Don’t be fooled by computer vendors

por Marco Arribas

[Tradução para português aqui]

[I am a PC] I’ve been asked several times by my friends which processor is better: Sempron, Athlon, Pentium, Celeron, etc. Indeed, a multitude of options is available these days: processor (CPU) clock (processor frequency or speed), L1 and L2 cache, dual core as well as Hyper-Threading technology. This is further complicated by the fact that the user also has to choose RAM size and hard disk capacity. Being the triad processor, memory and hard drive the basic things to take into account when buying a new computer, I’ll briefly explain them in order to help the average user to decide and not to be fooled by vendors, whose only purpose is to sell the most expensive system.

The memory

Firstly, memory or RAM (Random Access Memory) is the memory used when the computer is on and it’s measured in megabytes (MB) or gigabytes (1 GB is basically 1000 MB). If you’re the kind of user that likes to run a lot of programs and is not willing to close your browser to either open a word processor or scan a picture, you need more RAM. Plus, if you want to leave your computer on for several hours or don’t turn it off at all (like me), you also need more RAM1.

The reason that you need more memory is not that you would not be able to run your applications, but the performance of your system will be impaired by the fact that your operating system will have to ‘page’ the extra data. Paging is the process by which, due to the lack of physical RAM, the operating system has to write the extra information on the hard drive. The movement of a hard drive head to read and write data is measured in thousandths of a second, while in the case of RAM, it’s performed in billionths of a second. That’s a factor of a million! Thus, if you’re planning to buy a computer with 256 MB, forget it; the performance of your system will be severely compromised, even with the fastest processor on the market. The minimum for Windows XP is 512 MB, but I would recommend 768 MB. Unless you’re a hardcore gamer or like virtual trips with Google Earth, 1 GB and over won’t necessarily improve the performance.

The processor

Things get a little bit more complicated regarding processors, because of the fact that there are lots of them on the market, although they’re manufactured either by Intel or AMD. First check the frequency of the processor, which is measured in gigahertz (GHz – billions of ‘pulses’ per second). You’d think that the higher, the better; however this is not always true. In fact, you also have to check the cache memory (L2 cache, specifically). Cache memory is a very fast type of RAM that is embedded in the processor and it’s useful when the application requires a set of instructions to be repeated. Instead of requesting them from the RAM, it reads from the cache. For instance, Intel Pentium D processors are faster than Celeron D processors, considering that Pentium has L2 cache around 1000 KB, whereas Celeron has 256 or 512 KB, even though running basically at the same frequency. This is also the case of laptop processors: despite the fact that their clock speed is usually lower in order to save energy, they have a larger L2 cache.

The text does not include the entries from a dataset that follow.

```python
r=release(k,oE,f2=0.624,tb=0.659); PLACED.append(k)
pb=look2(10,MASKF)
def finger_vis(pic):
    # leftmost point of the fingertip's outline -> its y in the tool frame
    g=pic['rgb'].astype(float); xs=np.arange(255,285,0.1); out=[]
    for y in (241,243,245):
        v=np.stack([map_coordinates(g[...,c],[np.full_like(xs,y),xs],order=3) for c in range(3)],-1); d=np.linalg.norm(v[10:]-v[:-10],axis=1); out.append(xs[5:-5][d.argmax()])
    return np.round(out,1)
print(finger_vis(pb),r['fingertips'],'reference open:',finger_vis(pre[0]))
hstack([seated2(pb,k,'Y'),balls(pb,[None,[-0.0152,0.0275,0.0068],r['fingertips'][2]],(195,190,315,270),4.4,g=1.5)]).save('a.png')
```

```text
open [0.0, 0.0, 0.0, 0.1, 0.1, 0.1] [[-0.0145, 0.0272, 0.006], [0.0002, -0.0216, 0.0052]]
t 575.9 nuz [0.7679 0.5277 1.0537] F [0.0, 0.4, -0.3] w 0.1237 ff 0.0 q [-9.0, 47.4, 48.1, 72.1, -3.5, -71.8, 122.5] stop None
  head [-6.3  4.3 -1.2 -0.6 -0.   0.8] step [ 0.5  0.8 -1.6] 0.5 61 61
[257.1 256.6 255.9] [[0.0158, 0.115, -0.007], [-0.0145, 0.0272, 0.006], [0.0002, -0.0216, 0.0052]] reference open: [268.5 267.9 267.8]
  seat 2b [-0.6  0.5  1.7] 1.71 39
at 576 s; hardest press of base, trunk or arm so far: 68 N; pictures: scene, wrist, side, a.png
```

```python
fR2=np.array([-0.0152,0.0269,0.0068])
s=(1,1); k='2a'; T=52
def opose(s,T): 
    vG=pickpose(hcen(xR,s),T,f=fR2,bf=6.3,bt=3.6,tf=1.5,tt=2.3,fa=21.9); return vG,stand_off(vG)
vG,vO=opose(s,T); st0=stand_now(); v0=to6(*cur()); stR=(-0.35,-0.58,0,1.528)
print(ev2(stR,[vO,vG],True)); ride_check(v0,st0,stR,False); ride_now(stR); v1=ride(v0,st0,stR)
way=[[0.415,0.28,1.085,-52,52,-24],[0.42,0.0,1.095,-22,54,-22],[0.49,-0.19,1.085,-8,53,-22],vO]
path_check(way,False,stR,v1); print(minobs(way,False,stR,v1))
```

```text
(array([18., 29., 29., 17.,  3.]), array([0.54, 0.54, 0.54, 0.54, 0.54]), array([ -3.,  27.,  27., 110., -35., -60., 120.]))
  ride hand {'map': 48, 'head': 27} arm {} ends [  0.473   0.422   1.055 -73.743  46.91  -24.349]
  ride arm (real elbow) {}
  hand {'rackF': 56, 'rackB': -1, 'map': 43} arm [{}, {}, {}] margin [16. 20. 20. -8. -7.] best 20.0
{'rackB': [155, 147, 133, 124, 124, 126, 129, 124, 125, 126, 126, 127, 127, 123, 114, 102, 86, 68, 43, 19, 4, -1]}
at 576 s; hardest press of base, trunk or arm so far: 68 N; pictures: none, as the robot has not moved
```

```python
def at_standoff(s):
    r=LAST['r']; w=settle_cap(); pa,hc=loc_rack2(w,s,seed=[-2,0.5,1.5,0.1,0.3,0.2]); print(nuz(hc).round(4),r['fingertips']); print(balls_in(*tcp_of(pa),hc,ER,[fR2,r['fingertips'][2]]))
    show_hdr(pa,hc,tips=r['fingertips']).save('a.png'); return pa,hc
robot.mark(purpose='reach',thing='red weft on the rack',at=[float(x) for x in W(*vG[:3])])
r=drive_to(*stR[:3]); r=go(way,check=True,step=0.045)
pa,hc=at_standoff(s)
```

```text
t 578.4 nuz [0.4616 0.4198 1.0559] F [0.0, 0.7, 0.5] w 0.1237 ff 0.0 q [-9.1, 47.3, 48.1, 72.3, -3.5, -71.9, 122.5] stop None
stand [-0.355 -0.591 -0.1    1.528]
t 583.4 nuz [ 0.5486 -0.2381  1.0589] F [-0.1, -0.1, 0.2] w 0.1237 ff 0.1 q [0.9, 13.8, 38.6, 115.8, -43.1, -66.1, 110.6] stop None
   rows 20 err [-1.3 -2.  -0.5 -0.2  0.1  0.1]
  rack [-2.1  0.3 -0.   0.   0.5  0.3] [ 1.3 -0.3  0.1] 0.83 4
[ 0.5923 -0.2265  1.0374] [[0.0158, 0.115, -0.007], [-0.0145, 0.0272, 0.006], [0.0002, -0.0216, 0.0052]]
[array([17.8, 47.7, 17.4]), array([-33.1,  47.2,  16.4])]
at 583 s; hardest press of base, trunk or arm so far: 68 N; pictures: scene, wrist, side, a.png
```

As I’ve mentioned above, computer “brain” choice is a hard issue. Newer processors are released every month or so. A new wave of CPUs is now on the market: dual core processors. They feature the same structure of the single core processors (clock speed, cache memory), but they possess two units (CPUs) on the same chip. Obviously, this doesn’t make your computer run twice as fast, but their efficiency is considerably augmented, along with their prices. Additionally, there is Intel’s Hyper-Threading technology (HT Technology; not AMD’s Hyper-Transport technology) that works by making more efficient use of idle clock cycles, processing more than one thread (or piece of the same application) at the same time.

The hard disk

Finally, the hard disk capacity depends on what you want to save in computer. I’d recommend a faster hard disk (SATA – Serial ATA; virtually all desktop systems use this technology nowadays) and a large hard disk cache memory (8 MB or 16 MB). Generally, 60 GB is more than enough to install every software you need plus 10 GB of songs, that is, approximately 7 days of non-stop music. Of course, 80 GB or more sounds better, especially if you’d like to have lots of movies in you hard disk and you’re not willing to search for them in some CD or DVD spindle. Nevertheless, this problem can be circumvented by purchasing an external USB (and slower) hard drive with 160GB or more.

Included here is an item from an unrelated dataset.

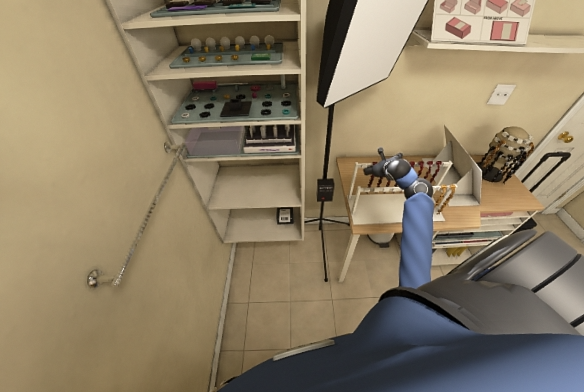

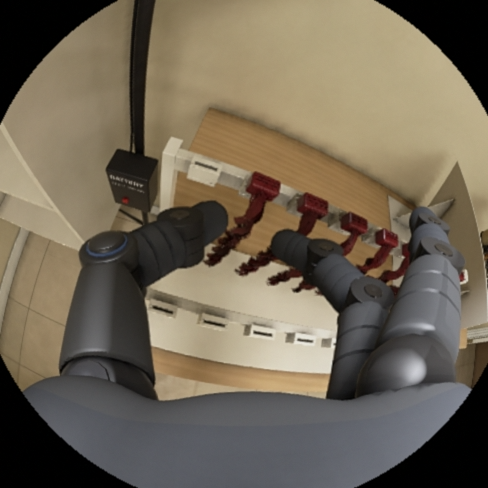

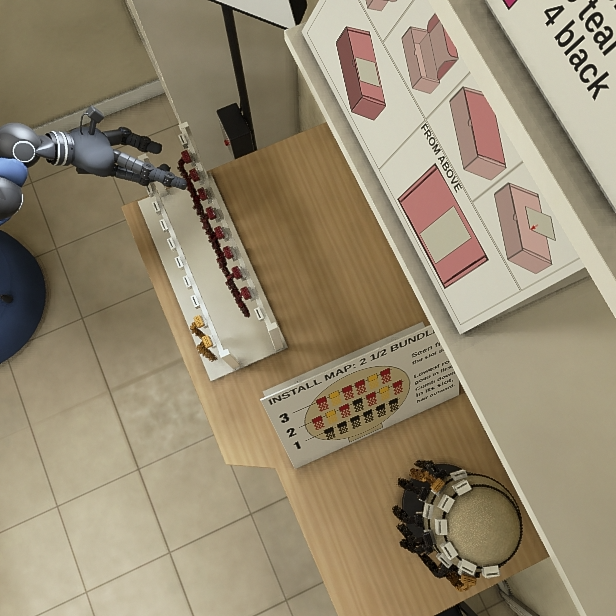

I hope this article would have answered some questions for the non-experienced user without being too technical, although you might come up with other questions. That’s it. Post your comments!

1. To check how much memory you have, press CTRL+ALT+DEL and click on the performance tab. In ‘Physical Memory’ you can verify the ‘Total’ memory in kilobytes (KB – 1000 KB is approximately 1 MB) in your system. Also, in the performance tab check ‘PF Usage’, that is the memory that is being used at any given time.